Although the EU is mired in its own financial problems, its foreign policy chief, Baroness Catherine Ashton, has promised help. So has Germany. Washington, DC’s generosity is legendary even if the suspicion of political motives means recipients are often not conspicuously gracious. However, effective reconstruction needs more than money. The stable and peaceful environment it demands will remain elusive if tentative talks in Paris and Rome continue to founder and US President Barack Obama and Mr Putin continue to speak at each other in increasingly menacing tones.

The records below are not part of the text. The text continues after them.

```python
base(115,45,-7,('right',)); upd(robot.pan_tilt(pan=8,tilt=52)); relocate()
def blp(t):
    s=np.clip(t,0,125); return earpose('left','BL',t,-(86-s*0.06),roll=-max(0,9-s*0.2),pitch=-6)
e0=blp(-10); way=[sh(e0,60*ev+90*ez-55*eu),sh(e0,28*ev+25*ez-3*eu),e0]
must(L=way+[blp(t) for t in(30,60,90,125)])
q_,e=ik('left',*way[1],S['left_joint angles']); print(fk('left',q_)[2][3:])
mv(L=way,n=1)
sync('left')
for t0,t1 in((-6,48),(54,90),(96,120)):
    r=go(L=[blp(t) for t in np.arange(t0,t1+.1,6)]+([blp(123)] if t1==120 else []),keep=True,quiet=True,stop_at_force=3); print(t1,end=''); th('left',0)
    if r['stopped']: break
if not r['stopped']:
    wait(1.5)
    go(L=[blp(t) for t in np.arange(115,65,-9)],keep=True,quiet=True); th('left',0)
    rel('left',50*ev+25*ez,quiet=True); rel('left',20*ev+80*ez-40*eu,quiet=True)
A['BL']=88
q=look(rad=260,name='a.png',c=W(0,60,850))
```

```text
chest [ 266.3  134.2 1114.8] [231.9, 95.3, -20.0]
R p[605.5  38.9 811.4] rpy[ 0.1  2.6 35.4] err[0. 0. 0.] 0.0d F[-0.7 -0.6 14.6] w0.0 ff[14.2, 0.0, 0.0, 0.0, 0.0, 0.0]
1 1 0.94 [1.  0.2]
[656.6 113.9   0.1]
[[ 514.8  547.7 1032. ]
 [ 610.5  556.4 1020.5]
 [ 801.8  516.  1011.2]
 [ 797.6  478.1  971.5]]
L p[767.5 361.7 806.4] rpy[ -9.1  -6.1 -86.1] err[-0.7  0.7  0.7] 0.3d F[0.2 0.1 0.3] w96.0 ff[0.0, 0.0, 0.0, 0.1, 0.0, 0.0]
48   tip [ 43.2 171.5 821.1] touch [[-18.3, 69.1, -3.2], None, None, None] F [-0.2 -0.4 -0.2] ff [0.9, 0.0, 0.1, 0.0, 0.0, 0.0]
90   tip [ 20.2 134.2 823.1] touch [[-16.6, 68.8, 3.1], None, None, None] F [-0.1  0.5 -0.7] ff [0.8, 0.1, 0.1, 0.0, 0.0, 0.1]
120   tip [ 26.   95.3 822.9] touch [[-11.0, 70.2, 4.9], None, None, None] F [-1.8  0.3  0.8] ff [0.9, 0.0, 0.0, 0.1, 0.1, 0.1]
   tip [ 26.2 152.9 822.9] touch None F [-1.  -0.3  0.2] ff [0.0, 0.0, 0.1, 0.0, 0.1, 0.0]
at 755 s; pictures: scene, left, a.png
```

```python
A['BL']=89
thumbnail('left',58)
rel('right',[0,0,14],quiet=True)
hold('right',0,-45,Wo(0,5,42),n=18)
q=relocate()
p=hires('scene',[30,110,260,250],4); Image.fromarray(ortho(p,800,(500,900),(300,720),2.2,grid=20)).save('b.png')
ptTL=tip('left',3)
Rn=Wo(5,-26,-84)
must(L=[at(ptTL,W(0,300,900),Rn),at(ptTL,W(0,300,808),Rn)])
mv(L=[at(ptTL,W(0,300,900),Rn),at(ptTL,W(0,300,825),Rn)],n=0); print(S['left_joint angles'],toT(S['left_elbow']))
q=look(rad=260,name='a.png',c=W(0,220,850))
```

Washington’s interest is strategic one-upmanship. Mr Obama will probably regard the $13 billion Mr Turchynov needs as a small price for the “regime change” that has become the principal instrument of American foreign policy. The American strategy is to eliminate Moscow’s influence. The octogenarian Russophobe and Cold War warrior, Professor Zbigniew Brzezinski, who mentored Mr Obama at Columbia University, outlined in his book, The Grand Chessboard, that it is the manifest destiny of the US to reign supreme in Eurasia. Nato’s continuing eastern thrust despite the reported assurance to Mr Mikhail Gorbachev that it would not expand “one inch to the east” if Moscow agreed to German reunification, is a major cause for Russian uneasiness.

Formed in 1949 to contain the Soviet Union, Nato now has 28 members against the original 12. Many of the new members —Poland, Hungary, the Czech Republic, Estonia, Latvia, Lithuania, Slovenia, Slovakia, Bulgaria, Romania, Albania and Croatia — either border Russia or were Russian satellites. Cyprus, Macedonia, Bosnia and Herzegovina, Montenegro and Georgia are waiting to join. Nato wants Ukraine to be next. History records how John Foster Dulles pressured India to join Nato’s eastern counterpart, the South-East Asian Treaty Organisation. Pakistan joined both Seato and the Central Eastern Treaty Organisation, thereby receiving the arms it used against India in the 1965 and the 1971 wars.

Russia sees its former adversary (and continuing challenger) advancing right up to its borders and trying to isolate it. For American strategists, this is the legitimate reward of global victory. Richard Nixon exulted when the Soviet Union collapsed: “The time has come for America to reset its geopolitical compass. We have a historic opportunity to change the world.” The Gulf War and the invasions of Afghanistan and Iraq were consequences of that heady triumphalism. We do not yet know how much the ‘Arab Spring’ or the Syrian uprising owes to American endorsement and the material support of pro-American Asian regimes like those of Qatar and Saudi Arabia.

If the new regime in Kiev does join Nato, the more Russified southern and eastern regions (made up of historic Russian provinces like Kharkov, the Black Sea and the Crimean peninsula) might secede and be absorbed by Russia. Moscow claims that a mutual defence treaty entitles it to post up to 25,000 troops in Crimea. Any serious attempt to activate the agreement (if it exists) would probably mean civil war with each side fronting for foreign powers, in other words, a proxy war between Russia and the US.

Ukraine remains a weapons supplier to Pakistan. This is a modest commercially-inspired arrangement and given the current equation between India and the US, may not present much of a problem. But Nato enlargement and activism keeps hostility alive even though the eight-nation Warsaw Pact was dissolved in 1991. The American goal is the total elimination of Moscow’s influence in Europe. It’s the Cold War all over again.